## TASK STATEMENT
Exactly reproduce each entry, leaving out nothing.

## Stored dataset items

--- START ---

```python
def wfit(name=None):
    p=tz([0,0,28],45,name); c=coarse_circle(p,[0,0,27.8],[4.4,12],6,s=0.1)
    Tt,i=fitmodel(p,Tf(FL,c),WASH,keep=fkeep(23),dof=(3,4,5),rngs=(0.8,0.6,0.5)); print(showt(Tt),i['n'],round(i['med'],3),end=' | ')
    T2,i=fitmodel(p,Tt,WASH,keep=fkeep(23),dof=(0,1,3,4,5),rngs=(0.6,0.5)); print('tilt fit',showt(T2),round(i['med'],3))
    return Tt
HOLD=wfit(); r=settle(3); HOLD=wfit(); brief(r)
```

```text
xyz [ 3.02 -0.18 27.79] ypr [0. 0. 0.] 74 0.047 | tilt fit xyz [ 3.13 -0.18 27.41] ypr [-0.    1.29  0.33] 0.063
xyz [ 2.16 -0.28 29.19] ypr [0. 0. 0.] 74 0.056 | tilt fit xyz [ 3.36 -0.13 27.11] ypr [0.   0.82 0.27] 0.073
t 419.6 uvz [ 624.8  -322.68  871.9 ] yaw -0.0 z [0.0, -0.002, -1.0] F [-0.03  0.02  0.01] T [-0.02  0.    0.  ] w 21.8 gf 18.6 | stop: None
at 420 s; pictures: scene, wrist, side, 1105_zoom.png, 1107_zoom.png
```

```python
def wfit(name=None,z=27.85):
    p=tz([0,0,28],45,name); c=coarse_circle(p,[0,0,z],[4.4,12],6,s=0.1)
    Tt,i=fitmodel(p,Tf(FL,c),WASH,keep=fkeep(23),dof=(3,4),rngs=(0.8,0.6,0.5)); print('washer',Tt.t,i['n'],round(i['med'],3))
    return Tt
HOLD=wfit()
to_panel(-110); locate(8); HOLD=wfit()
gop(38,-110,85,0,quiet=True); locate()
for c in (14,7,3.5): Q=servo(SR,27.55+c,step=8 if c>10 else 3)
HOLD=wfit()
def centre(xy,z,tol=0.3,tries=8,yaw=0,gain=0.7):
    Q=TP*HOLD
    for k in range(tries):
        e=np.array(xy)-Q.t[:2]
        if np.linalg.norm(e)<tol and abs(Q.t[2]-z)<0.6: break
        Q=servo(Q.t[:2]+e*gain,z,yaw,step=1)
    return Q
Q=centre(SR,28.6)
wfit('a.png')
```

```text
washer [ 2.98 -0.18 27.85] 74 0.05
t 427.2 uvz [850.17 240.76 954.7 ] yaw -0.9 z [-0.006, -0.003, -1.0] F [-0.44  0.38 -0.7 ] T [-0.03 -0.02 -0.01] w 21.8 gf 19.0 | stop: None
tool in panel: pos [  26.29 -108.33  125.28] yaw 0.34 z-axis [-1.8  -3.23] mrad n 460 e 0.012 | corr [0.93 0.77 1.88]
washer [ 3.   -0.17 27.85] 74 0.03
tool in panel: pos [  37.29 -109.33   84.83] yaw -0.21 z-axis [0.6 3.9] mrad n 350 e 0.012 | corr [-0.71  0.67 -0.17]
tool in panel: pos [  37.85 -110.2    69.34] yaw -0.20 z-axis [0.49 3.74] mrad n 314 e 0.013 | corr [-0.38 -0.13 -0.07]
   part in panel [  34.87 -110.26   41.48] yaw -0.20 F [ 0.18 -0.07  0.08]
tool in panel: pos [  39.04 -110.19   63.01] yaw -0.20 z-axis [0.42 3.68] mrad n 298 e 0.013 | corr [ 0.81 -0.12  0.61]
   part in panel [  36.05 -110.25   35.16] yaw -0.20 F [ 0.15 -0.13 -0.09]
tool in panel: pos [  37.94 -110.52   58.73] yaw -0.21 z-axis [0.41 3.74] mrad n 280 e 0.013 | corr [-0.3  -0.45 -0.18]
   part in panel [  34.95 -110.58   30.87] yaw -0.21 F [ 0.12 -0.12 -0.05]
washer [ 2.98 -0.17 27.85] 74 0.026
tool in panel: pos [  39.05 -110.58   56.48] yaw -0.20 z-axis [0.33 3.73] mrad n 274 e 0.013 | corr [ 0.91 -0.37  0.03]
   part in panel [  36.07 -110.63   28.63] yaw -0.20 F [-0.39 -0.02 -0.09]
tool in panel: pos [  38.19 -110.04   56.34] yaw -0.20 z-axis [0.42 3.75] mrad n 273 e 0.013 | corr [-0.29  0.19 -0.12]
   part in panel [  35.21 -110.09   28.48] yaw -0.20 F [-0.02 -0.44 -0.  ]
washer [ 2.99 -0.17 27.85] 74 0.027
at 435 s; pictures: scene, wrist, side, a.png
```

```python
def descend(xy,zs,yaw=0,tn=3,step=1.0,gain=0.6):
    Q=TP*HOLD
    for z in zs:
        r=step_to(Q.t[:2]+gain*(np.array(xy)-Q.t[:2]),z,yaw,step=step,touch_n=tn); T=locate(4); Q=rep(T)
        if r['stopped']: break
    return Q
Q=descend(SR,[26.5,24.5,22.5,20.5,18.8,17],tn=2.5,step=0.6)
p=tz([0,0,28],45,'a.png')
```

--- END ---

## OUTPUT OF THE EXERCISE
```python
def wfit(name=None):
    p=tz([0,0,28],45,name); c=coarse_circle(p,[0,0,27.8],[4.4,12],6,s=0.1)
    Tt,i=fitmodel(p,Tf(FL,c),WASH,keep=fkeep(23),dof=(3,4,5),rngs=(0.8,0.6,0.5)); print(showt(Tt),i['n'],round(i['med'],3),end=' | ')
    T2,i=fitmodel(p,Tt,WASH,keep=fkeep(23),dof=(0,1,3,4,5),rngs=(0.6,0.5)); print('tilt fit',showt(T2),round(i['med'],3))
    return Tt
HOLD=wfit(); r=settle(3); HOLD=wfit(); brief(r)
```

```text
xyz [ 3.02 -0.18 27.79] ypr [0. 0. 0.] 74 0.047 | tilt fit xyz [ 3.13 -0.18 27.41] ypr [-0.    1.29  0.33] 0.063
xyz [ 2.16 -0.28 29.19] ypr [0. 0. 0.] 74 0.056 | tilt fit xyz [ 3.36 -0.13 27.11] ypr [0.   0.82 0.27] 0.073
t 419.6 uvz [ 624.8  -322.68  871.9 ] yaw -0.0 z [0.0, -0.002, -1.0] F [-0.03  0.02  0.01] T [-0.02  0.    0.  ] w 21.8 gf 18.6 | stop: None
at 420 s; pictures: scene, wrist, side, 1105_zoom.png, 1107_zoom.png
```

```python
def wfit(name=None,z=27.85):
    p=tz([0,0,28],45,name); c=coarse_circle(p,[0,0,z],[4.4,12],6,s=0.1)
    Tt,i=fitmodel(p,Tf(FL,c),WASH,keep=fkeep(23),dof=(3,4),rngs=(0.8,0.6,0.5)); print('washer',Tt.t,i['n'],round(i['med'],3))
    return Tt
HOLD=wfit()
to_panel(-110); locate(8); HOLD=wfit()
gop(38,-110,85,0,quiet=True); locate()
for c in (14,7,3.5): Q=servo(SR,27.55+c,step=8 if c>10 else 3)
HOLD=wfit()
def centre(xy,z,tol=0.3,tries=8,yaw=0,gain=0.7):
    Q=TP*HOLD
    for k in range(tries):
        e=np.array(xy)-Q.t[:2]
        if np.linalg.norm(e)<tol and abs(Q.t[2]-z)<0.6: break
        Q=servo(Q.t[:2]+e*gain,z,yaw,step=1)
    return Q
Q=centre(SR,28.6)
wfit('a.png')
```

```text
washer [ 2.98 -0.18 27.85] 74 0.05
t 427.2 uvz [850.17 240.76 954.7 ] yaw -0.9 z [-0.006, -0.003, -1.0] F [-0.44  0.38 -0.7 ] T [-0.03 -0.02 -0.01] w 21.8 gf 19.0 | stop: None
tool in panel: pos [  26.29 -108.33  125.28] yaw 0.34 z-axis [-1.8  -3.23] mrad n 460 e 0.012 | corr [0.93 0.77 1.88]
washer [ 3.   -0.17 27.85] 74 0.03
tool in panel: pos [  37.29 -109.33   84.83] yaw -0.21 z-axis [0.6 3.9] mrad n 350 e 0.012 | corr [-0.71  0.67 -0.17]
tool in panel: pos [  37.85 -110.2    69.34] yaw -0.20 z-axis [0.49 3.74] mrad n 314 e 0.013 | corr [-0.38 -0.13 -0.07]
   part in panel [  34.87 -110.26   41.48] yaw -0.20 F [ 0.18 -0.07  0.08]
tool in panel: pos [  39.04 -110.19   63.01] yaw -0.20 z-axis [0.42 3.68] mrad n 298 e 0.013 | corr [ 0.81 -0.12  0.61]
   part in panel [  36.05 -110.25   35.16] yaw -0.20 F [ 0.15 -0.13 -0.09]
tool in panel: pos [  37.94 -110.52   58.73] yaw -0.21 z-axis [0.41 3.74] mrad n 280 e 0.013 | corr [-0.3  -0.45 -0.18]
   part in panel [  34.95 -110.58   30.87] yaw -0.21 F [ 0.12 -0.12 -0.05]
washer [ 2.98 -0.17 27.85] 74 0.026
tool in panel: pos [  39.05 -110.58   56.48] yaw -0.20 z-axis [0.33 3.73] mrad n 274 e 0.013 | corr [ 0.91 -0.37  0.03]
   part in panel [  36.07 -110.63   28.63] yaw -0.20 F [-0.39 -0.02 -0.09]
tool in panel: pos [  38.19 -110.04   56.34] yaw -0.20 z-axis [0.42 3.75] mrad n 273 e 0.013 | corr [-0.29  0.19 -0.12]
   part in panel [  35.21 -110.09   28.48] yaw -0.20 F [-0.02 -0.44 -0.  ]
washer [ 2.99 -0.17 27.85] 74 0.027
at 435 s; pictures: scene, wrist, side, a.png
```

```python
def descend(xy,zs,yaw=0,tn=3,step=1.0,gain=0.6):
    Q=TP*HOLD
    for z in zs:
        r=step_to(Q.t[:2]+gain*(np.array(xy)-Q.t[:2]),z,yaw,step=step,touch_n=tn); T=locate(4); Q=rep(T)
        if r['stopped']: break
    return Q
Q=descend(SR,[26.5,24.5,22.5,20.5,18.8,17],tn=2.5,step=0.6)
p=tz([0,0,28],45,'a.png')
```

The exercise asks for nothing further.